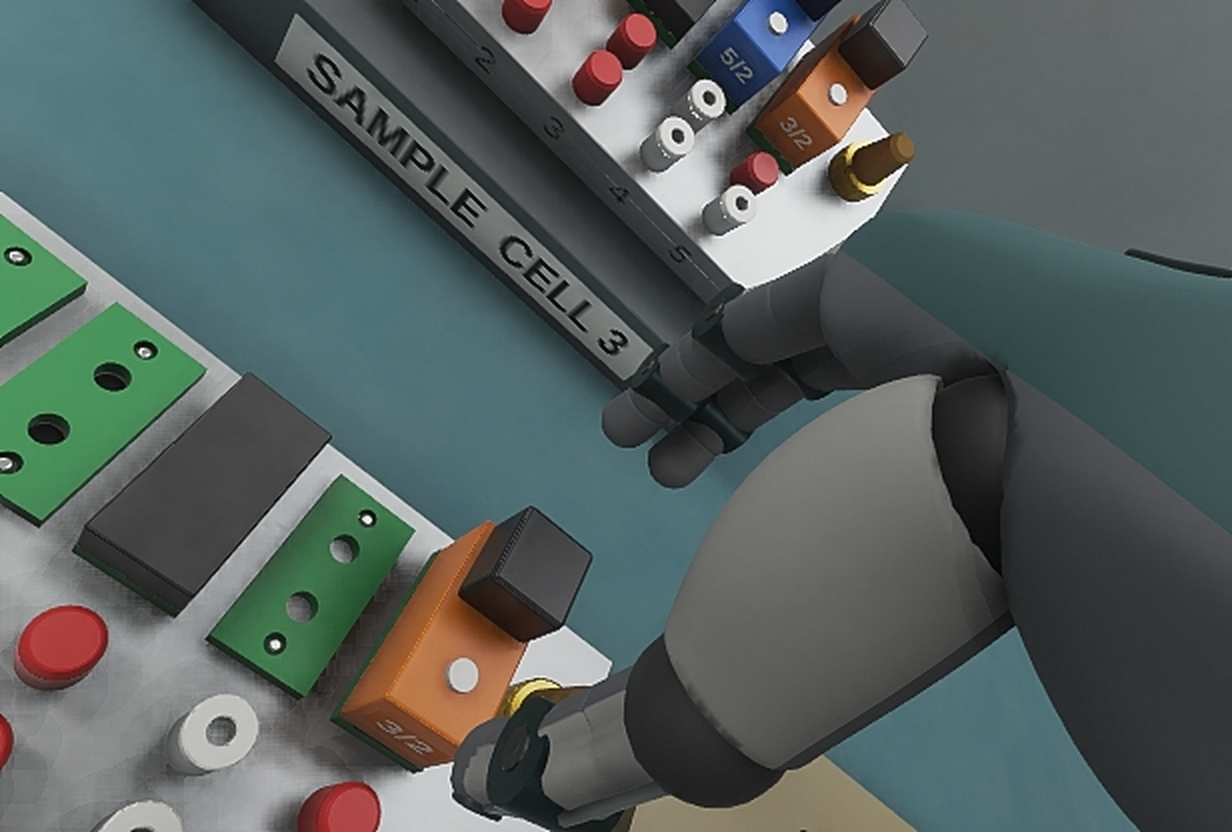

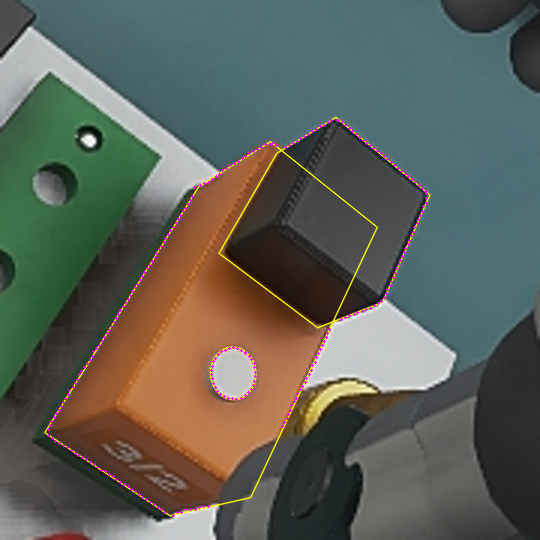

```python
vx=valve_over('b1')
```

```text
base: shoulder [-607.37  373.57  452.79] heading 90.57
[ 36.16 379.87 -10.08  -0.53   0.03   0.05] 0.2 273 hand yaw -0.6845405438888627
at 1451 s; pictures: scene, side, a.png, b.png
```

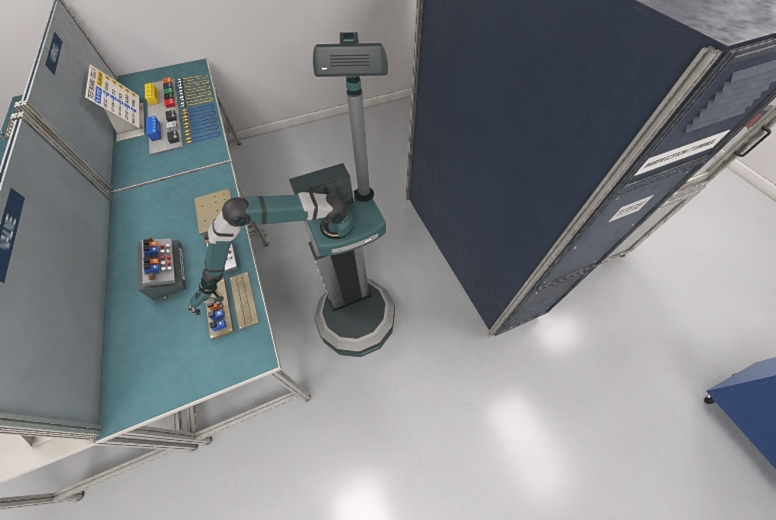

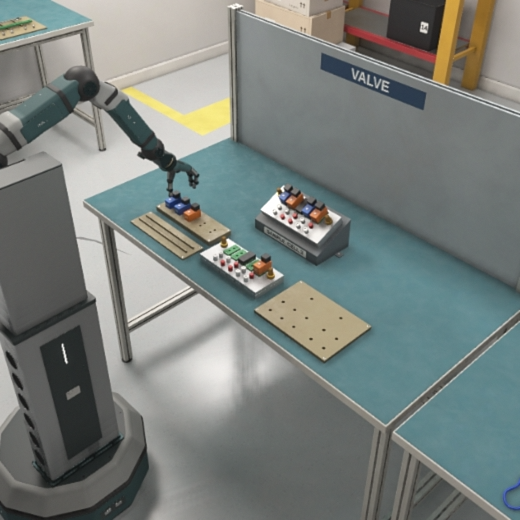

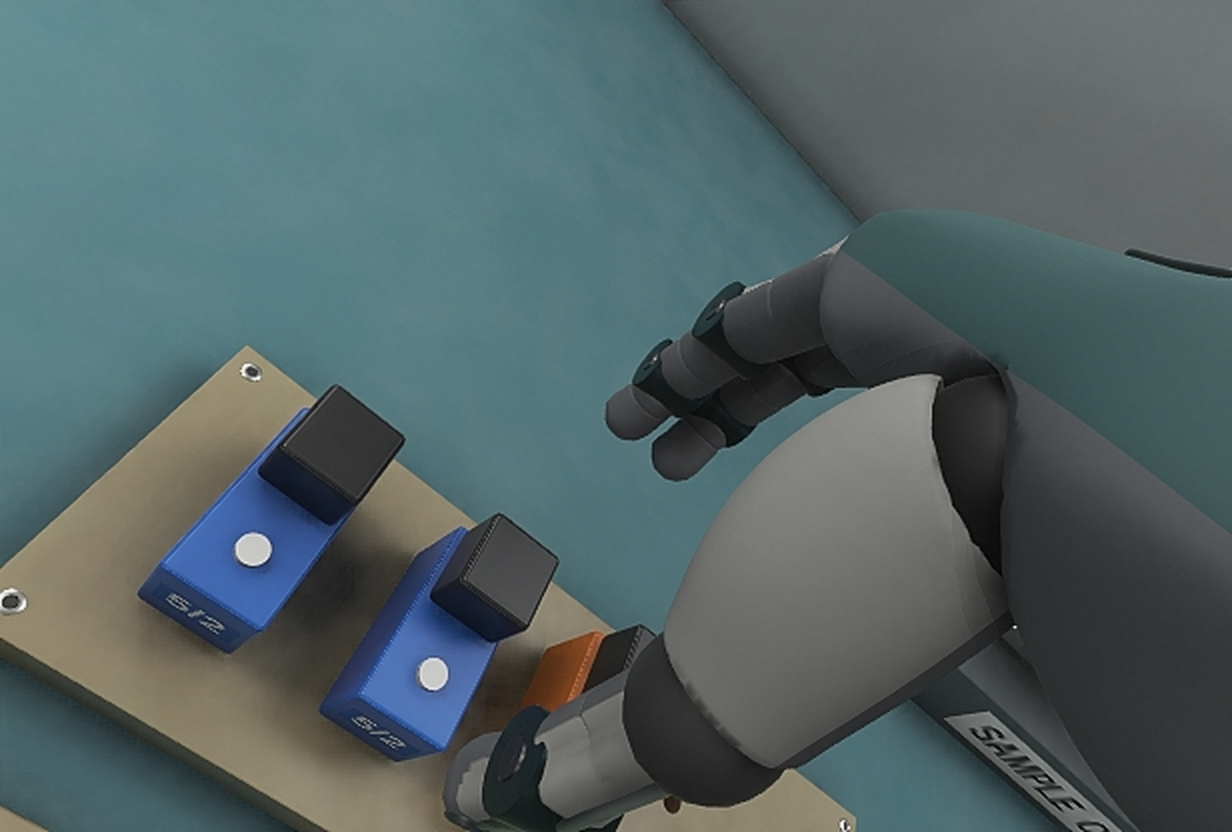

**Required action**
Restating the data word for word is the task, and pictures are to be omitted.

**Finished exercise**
```python
vx=valve_over('b1')
```

```text
base: shoulder [-607.37  373.57  452.79] heading 90.57
[ 36.16 379.87 -10.08  -0.53   0.03   0.05] 0.2 273 hand yaw -0.6845405438888627
at 1451 s; pictures: scene, side, a.png, b.png
```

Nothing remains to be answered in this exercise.